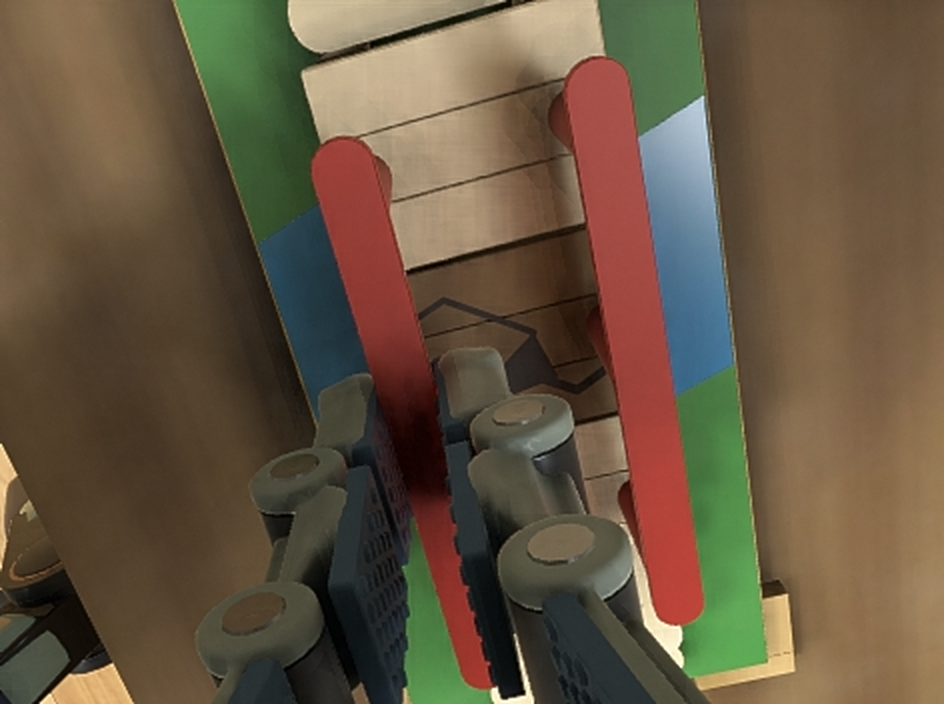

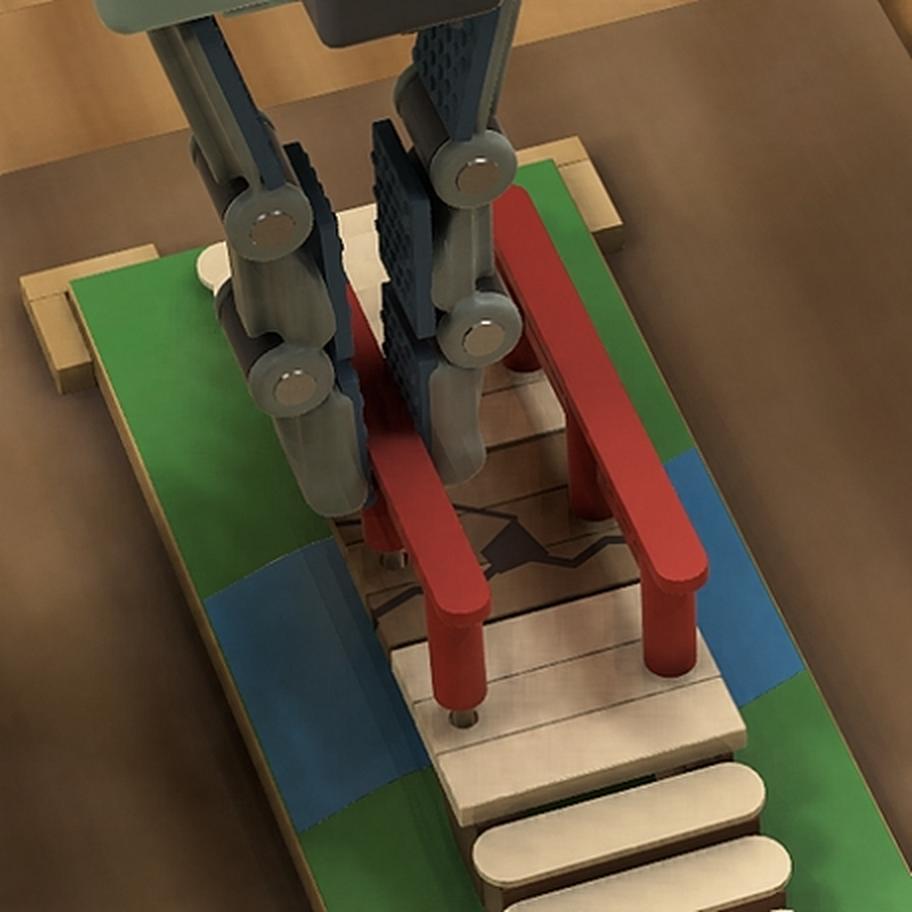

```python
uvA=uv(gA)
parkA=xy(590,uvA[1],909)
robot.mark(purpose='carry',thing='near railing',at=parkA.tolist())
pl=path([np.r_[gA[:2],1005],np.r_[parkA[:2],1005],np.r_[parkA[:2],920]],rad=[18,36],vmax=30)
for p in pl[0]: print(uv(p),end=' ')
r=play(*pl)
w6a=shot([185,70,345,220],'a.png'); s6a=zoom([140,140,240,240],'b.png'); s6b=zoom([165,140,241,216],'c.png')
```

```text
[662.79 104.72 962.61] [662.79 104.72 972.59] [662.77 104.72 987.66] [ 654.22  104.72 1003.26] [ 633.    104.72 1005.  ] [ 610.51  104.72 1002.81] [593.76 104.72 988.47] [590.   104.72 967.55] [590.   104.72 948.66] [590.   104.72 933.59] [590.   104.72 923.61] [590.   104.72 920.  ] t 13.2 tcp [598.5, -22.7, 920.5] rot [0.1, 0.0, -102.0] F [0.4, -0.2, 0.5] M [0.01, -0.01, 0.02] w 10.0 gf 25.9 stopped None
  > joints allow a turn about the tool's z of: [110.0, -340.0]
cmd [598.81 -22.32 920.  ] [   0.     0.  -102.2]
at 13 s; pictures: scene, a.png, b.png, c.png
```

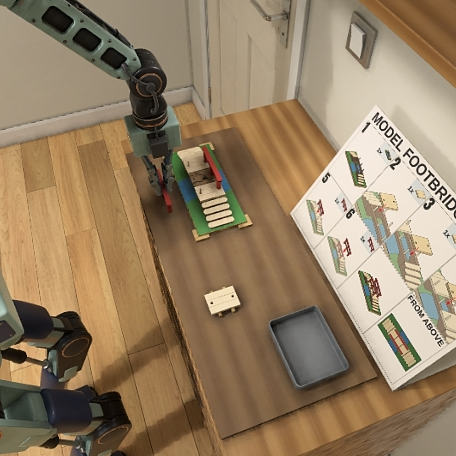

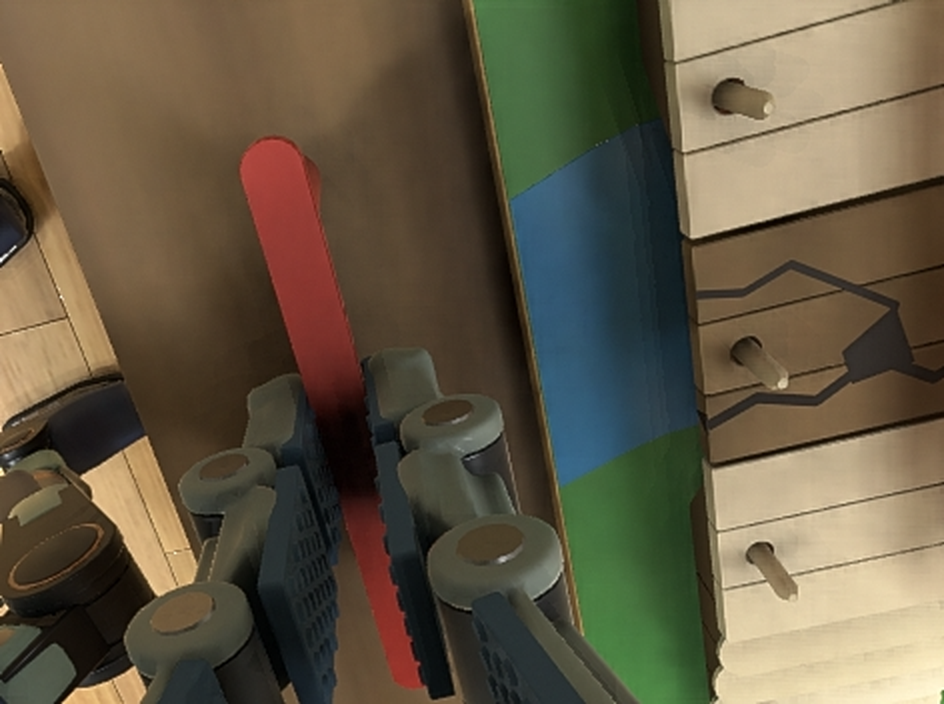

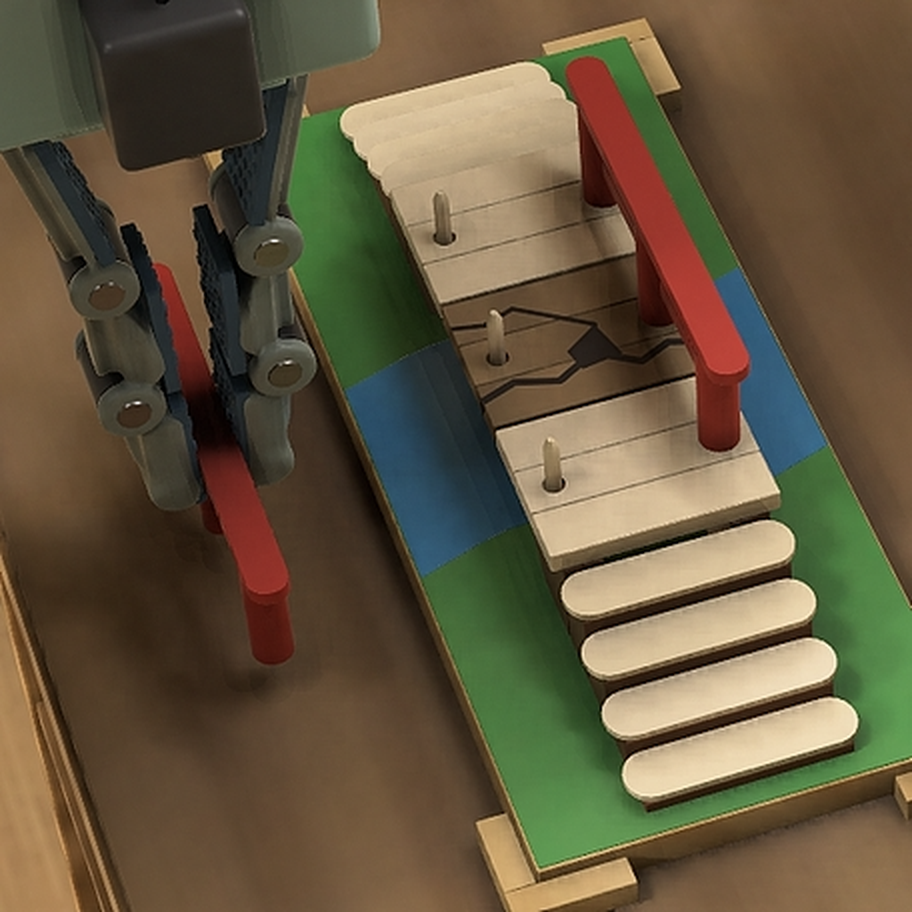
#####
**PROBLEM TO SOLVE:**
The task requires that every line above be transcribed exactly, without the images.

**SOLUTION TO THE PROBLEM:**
```python
uvA=uv(gA)
parkA=xy(590,uvA[1],909)
robot.mark(purpose='carry',thing='near railing',at=parkA.tolist())
pl=path([np.r_[gA[:2],1005],np.r_[parkA[:2],1005],np.r_[parkA[:2],920]],rad=[18,36],vmax=30)
for p in pl[0]: print(uv(p),end=' ')
r=play(*pl)
w6a=shot([185,70,345,220],'a.png'); s6a=zoom([140,140,240,240],'b.png'); s6b=zoom([165,140,241,216],'c.png')
```

```text
[662.79 104.72 962.61] [662.79 104.72 972.59] [662.77 104.72 987.66] [ 654.22  104.72 1003.26] [ 633.    104.72 1005.  ] [ 610.51  104.72 1002.81] [593.76 104.72 988.47] [590.   104.72 967.55] [590.   104.72 948.66] [590.   104.72 933.59] [590.   104.72 923.61] [590.   104.72 920.  ] t 13.2 tcp [598.5, -22.7, 920.5] rot [0.1, 0.0, -102.0] F [0.4, -0.2, 0.5] M [0.01, -0.01, 0.02] w 10.0 gf 25.9 stopped None
  > joints allow a turn about the tool's z of: [110.0, -340.0]
cmd [598.81 -22.32 920.  ] [   0.     0.  -102.2]
at 13 s; pictures: scene, a.png, b.png, c.png
```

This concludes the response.